Apesar da troca de insultos, o clima permanecia agradável, talvez essa fosse a dinâmica deles, afinal. E a forma como ela não soltou o braço dele, ainda que já conseguisse andar pelo parque de diversões sem desequilibrar, deu um toque meio romântico para a situação.

Ranma percebeu e ficou tímido, nem pensava em reclamar, ela podia segurar o braço dele o dia todo que ele não se importaria. Akane fica um pouco insegura de sua performance ao, depois de se acalmar, perceber que pode ter se excedido um pouco no brinquedo, levada pelas emoções. Então tenta conduzir a situação para que não fique muito esquisito.

— O que você quer fazer agora? - ela pergunta, sorrindo e segurando o braço dele com carinho.

— Eu... Tô com fome – confessa.

— Ah, eu também - ela fica aliviada por ele dizer aquilo, estava com vergonha de parecer gulosa ao sugerir que fossem comer sendo que não chegaram no parque tinha nem uma hora – Quer lanchar?

— Quero.

— Então vamos.

Os noivos adentram a praça de alimentação, composta por várias mesinhas cobertas por sombrinhas, e várias opções de lanchonetes. Era um clima bem amistoso... Mas por entre as plantas artificiais, dois olhos gatunos espiam o casal como se fossem duas presas, prontos para serem caçados.

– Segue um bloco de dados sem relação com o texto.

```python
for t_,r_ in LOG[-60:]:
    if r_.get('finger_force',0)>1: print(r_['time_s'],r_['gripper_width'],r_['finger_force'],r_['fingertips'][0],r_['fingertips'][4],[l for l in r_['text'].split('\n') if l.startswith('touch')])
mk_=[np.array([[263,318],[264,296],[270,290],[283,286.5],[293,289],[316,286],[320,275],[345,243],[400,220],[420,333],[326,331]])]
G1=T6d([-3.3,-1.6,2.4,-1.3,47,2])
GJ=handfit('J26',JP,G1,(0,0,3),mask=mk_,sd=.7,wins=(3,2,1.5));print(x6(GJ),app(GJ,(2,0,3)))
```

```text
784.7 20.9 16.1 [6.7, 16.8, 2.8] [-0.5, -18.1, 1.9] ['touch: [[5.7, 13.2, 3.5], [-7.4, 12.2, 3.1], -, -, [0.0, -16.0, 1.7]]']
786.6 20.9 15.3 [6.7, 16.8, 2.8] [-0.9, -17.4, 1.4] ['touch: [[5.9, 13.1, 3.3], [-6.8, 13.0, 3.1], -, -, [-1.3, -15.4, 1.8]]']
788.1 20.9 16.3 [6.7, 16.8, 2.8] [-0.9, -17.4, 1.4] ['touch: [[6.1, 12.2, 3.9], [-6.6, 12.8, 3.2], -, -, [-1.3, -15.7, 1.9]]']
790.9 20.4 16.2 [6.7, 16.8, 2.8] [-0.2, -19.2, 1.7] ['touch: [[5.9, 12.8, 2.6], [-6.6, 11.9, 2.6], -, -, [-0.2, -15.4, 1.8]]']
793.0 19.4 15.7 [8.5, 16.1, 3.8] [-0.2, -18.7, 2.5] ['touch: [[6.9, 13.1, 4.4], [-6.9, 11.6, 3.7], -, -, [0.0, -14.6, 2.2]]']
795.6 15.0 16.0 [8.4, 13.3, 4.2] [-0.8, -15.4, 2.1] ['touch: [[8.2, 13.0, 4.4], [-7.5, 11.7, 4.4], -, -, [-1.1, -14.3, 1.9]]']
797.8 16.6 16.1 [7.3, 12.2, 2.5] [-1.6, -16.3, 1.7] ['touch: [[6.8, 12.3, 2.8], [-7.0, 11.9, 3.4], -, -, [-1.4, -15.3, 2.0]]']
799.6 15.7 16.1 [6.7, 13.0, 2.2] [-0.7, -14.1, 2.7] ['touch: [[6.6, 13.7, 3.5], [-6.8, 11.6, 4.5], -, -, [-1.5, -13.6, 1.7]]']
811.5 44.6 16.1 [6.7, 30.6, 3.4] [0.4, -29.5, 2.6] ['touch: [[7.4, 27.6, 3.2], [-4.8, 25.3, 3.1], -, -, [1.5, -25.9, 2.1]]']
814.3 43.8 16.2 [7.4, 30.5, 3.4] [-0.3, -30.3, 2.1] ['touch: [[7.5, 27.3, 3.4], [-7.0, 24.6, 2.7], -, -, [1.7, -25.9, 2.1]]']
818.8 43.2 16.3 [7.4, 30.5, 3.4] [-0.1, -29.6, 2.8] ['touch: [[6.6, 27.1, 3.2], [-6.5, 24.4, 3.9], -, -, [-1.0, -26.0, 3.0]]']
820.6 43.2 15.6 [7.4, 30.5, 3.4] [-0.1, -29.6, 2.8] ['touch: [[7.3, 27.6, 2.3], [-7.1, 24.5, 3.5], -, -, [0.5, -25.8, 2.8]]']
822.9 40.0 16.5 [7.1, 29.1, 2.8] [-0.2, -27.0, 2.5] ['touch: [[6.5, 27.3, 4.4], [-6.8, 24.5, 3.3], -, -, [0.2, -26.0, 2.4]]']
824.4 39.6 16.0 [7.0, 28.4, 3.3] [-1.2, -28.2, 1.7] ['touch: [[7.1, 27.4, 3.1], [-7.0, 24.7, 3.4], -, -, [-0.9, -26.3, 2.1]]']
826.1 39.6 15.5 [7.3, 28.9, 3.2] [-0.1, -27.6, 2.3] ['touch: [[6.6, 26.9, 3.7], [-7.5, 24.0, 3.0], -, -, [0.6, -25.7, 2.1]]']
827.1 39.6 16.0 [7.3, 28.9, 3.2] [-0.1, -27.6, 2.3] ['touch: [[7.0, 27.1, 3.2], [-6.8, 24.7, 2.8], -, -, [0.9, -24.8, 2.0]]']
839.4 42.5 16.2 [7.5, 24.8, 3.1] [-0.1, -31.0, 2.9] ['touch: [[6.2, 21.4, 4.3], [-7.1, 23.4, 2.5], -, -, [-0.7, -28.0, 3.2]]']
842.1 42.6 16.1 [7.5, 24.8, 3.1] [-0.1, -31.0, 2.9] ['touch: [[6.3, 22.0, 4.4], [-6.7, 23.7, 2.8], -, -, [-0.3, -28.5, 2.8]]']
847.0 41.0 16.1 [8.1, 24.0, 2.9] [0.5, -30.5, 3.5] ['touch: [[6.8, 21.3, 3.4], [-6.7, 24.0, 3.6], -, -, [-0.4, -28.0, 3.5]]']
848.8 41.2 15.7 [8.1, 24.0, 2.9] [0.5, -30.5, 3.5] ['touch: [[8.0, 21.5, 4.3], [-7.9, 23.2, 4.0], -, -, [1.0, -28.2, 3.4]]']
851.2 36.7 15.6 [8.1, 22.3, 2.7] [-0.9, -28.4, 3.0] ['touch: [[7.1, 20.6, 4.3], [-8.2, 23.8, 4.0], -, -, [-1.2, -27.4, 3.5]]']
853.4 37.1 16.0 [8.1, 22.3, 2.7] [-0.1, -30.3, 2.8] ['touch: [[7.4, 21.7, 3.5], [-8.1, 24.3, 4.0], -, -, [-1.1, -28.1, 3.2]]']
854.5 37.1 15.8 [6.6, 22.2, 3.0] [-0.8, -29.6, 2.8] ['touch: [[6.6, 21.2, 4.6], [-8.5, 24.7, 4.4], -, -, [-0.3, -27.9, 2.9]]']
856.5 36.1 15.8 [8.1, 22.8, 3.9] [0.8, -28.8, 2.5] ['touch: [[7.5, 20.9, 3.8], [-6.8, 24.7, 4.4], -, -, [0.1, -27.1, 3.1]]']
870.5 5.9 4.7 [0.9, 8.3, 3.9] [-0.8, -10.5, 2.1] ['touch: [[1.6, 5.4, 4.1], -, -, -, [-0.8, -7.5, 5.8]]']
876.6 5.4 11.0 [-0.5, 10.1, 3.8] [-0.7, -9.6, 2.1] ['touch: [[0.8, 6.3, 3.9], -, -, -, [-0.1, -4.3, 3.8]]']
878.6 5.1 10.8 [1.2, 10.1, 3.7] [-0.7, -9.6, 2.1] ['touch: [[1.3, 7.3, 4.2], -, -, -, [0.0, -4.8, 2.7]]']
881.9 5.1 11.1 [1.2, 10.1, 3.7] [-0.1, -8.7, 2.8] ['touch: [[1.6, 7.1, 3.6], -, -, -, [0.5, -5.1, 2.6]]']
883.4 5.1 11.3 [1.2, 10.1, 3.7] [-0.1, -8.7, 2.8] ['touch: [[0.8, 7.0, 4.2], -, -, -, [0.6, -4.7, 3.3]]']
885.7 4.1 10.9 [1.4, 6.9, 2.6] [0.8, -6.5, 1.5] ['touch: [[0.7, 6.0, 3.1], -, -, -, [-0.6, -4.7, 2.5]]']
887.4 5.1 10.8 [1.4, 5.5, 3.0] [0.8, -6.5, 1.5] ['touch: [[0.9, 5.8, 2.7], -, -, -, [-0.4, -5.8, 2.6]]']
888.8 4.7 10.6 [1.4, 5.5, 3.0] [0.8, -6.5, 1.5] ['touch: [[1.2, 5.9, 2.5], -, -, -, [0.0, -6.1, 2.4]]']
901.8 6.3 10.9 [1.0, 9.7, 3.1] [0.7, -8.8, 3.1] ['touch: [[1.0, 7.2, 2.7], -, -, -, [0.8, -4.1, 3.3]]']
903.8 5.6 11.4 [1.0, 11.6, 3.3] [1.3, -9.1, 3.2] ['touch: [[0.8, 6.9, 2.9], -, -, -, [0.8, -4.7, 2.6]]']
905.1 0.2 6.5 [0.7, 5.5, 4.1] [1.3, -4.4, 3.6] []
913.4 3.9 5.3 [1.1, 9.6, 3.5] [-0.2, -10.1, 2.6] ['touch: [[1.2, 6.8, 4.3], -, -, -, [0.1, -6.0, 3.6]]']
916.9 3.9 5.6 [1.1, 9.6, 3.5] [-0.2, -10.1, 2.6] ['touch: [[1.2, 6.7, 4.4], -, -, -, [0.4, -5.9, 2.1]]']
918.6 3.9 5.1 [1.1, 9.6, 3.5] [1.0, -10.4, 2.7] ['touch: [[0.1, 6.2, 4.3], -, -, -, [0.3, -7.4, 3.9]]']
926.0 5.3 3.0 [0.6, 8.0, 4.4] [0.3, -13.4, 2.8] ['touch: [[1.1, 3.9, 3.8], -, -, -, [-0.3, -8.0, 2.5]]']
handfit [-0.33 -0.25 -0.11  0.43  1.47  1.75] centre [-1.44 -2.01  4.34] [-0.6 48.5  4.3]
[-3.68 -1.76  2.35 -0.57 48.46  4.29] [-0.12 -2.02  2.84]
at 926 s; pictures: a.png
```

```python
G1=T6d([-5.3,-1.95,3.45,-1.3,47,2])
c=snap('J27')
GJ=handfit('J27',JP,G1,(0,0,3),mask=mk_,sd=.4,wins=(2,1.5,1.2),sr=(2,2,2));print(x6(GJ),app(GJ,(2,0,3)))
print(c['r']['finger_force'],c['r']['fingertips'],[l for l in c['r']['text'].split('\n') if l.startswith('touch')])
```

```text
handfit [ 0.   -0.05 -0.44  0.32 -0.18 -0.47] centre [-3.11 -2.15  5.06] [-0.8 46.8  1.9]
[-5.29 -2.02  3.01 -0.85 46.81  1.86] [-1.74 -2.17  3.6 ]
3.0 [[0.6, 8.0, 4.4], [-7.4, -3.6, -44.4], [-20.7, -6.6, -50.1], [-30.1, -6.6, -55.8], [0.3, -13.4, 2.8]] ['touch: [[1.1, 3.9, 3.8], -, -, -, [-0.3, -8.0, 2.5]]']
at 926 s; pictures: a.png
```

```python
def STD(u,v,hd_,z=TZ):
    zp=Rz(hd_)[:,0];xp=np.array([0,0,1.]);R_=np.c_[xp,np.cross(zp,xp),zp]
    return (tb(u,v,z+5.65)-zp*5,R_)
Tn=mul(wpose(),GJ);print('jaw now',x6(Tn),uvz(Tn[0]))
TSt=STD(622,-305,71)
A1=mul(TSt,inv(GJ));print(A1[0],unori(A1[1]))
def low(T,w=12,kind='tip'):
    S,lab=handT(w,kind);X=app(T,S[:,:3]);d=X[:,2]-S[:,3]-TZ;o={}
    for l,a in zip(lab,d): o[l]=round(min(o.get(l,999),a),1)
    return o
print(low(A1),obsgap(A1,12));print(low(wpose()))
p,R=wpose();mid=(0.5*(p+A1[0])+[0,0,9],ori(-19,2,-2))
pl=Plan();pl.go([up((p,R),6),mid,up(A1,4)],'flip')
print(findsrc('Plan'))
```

— Aiya... - Shampoo lambe os beiços, dando um sorriso maléfico.

Ela se aproxima deles, sem ser percebida, como sempre. Os espiona pousando por entre as mesas, Akane olha para um lado, para o outro, e finalmente encontra uma mesa vazia, mas muito longe das lanchonetes.

— Caramba, tá muito cheio aqui – ele comenta, meio desapontado.

— Quer que eu vá comprar os lanches e você fica aqui?

— Pode ser.

— O que você quer?

— Pode ser hambúrguer com batata... Será que tem extra cheddar?

— Posso ver – ele entrega uma nota de dinheiro pra ela, e ela se vai - Já volto!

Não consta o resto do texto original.